Smokers and Taxation: Some Things Will Never Change
For years, smokers groups have complained about one thing in their singular voice: the continued raid on cigarette duty by successive governments, which has almost doubled the cost of a packet of cigarettes over the past 20 years. With every new budget that is announced, a few cents or pennies are customarily added on to the already well-burdened smoker, and the smokers rights groups protest again.
In reality, governments have nothing to fear from taxing cigarettes at astronomically high levels. Smoking is bad for health; the health of smokers, through direct contact, and for non-smokers who may become victims of passive smoking. Therefore, if a government adds extra taxation on to cigarette duty, they can claim it is in the public interest – that by making cigarettes more expensive, smokers may be more likely to quit. It’s one tax that no one can argue with on the grounds of health and protecting the public as a whole; smokers rights don’t come in to it.

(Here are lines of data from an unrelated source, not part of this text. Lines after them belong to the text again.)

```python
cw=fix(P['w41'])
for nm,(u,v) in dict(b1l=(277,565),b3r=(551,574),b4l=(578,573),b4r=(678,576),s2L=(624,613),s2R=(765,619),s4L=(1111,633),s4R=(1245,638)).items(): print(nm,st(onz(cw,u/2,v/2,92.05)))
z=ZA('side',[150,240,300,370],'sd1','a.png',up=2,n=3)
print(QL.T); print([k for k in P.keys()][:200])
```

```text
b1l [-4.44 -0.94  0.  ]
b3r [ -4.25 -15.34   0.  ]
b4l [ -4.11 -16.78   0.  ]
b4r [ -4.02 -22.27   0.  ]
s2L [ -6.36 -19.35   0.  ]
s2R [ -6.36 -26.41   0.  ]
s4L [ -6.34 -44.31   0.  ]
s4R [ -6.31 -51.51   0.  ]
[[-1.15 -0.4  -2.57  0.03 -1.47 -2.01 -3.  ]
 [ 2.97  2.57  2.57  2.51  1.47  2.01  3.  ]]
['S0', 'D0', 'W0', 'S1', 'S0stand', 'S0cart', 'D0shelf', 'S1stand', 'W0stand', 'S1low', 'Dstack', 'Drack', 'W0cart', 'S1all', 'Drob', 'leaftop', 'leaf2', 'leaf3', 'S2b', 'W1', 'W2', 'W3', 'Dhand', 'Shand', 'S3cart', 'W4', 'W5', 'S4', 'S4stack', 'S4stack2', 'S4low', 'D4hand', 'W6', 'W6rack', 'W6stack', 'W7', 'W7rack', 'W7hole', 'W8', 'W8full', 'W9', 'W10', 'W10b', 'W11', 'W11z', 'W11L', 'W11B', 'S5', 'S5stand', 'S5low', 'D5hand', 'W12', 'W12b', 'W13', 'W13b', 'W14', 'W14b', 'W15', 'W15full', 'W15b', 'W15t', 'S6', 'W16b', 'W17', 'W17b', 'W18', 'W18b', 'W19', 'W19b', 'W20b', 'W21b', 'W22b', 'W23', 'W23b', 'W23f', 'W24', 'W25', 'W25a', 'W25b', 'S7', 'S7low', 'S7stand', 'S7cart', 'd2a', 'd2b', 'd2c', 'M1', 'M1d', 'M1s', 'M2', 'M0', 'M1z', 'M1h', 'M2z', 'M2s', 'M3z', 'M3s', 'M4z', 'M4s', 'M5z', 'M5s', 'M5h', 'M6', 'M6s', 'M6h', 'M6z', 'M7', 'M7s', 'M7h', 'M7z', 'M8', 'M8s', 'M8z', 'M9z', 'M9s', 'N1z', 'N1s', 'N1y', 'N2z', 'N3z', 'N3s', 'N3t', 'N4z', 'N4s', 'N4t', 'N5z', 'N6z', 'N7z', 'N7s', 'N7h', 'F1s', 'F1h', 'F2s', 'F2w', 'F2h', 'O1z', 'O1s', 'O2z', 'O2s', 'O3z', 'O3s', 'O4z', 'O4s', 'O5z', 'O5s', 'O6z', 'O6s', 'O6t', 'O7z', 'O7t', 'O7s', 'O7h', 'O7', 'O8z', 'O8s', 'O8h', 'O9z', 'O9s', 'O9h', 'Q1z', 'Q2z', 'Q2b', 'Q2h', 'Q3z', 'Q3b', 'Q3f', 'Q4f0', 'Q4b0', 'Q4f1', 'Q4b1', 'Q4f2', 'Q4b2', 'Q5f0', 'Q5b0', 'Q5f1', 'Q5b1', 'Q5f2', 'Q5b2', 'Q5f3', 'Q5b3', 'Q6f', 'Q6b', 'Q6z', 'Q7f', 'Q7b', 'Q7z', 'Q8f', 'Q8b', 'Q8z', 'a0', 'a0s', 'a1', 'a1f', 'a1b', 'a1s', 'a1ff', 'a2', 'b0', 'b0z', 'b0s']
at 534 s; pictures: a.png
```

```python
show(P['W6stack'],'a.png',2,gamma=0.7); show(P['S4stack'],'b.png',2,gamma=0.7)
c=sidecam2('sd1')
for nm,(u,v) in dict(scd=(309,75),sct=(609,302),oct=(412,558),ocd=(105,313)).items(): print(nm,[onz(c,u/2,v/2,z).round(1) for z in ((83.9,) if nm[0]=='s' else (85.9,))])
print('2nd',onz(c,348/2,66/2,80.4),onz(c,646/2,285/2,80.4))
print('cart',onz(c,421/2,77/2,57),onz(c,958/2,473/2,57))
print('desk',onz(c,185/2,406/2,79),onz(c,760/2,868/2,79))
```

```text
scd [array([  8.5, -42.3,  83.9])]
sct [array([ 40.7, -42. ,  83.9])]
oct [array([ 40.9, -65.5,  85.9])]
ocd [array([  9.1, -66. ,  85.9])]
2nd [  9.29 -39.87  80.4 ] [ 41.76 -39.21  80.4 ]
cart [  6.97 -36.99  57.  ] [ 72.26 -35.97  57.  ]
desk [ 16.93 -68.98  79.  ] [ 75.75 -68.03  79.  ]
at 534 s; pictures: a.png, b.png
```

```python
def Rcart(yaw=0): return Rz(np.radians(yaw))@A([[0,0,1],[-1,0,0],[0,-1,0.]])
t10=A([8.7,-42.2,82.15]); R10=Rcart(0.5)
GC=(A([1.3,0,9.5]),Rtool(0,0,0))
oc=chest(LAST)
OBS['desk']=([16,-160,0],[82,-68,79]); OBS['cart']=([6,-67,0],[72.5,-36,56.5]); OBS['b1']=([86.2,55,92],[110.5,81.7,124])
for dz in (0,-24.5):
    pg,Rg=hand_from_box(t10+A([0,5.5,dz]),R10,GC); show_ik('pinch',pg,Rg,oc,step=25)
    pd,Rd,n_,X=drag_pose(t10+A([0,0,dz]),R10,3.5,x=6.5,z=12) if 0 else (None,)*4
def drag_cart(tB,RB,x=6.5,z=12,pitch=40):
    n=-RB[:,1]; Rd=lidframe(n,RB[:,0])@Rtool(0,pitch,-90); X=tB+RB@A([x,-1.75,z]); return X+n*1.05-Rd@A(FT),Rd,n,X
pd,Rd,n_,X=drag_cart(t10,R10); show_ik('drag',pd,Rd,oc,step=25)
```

It is therefore pointless to argue. If you, like many smokers, feel trepidation at the announcement of a new budget and have steadily watched the cost of smoking increase several-fold over your lifetime – accept it. You really have no other option. In the United Kingdom, tobacco taxation brings the government treasury nearly £9 billion per year – and they’re not going to stop now. With the health argument on their side, no government is going to be the ones to make it easier and cheaper to smoke; so if you want to carry on smoking, accept that higher and higher taxation is a certainty you cannot avoid.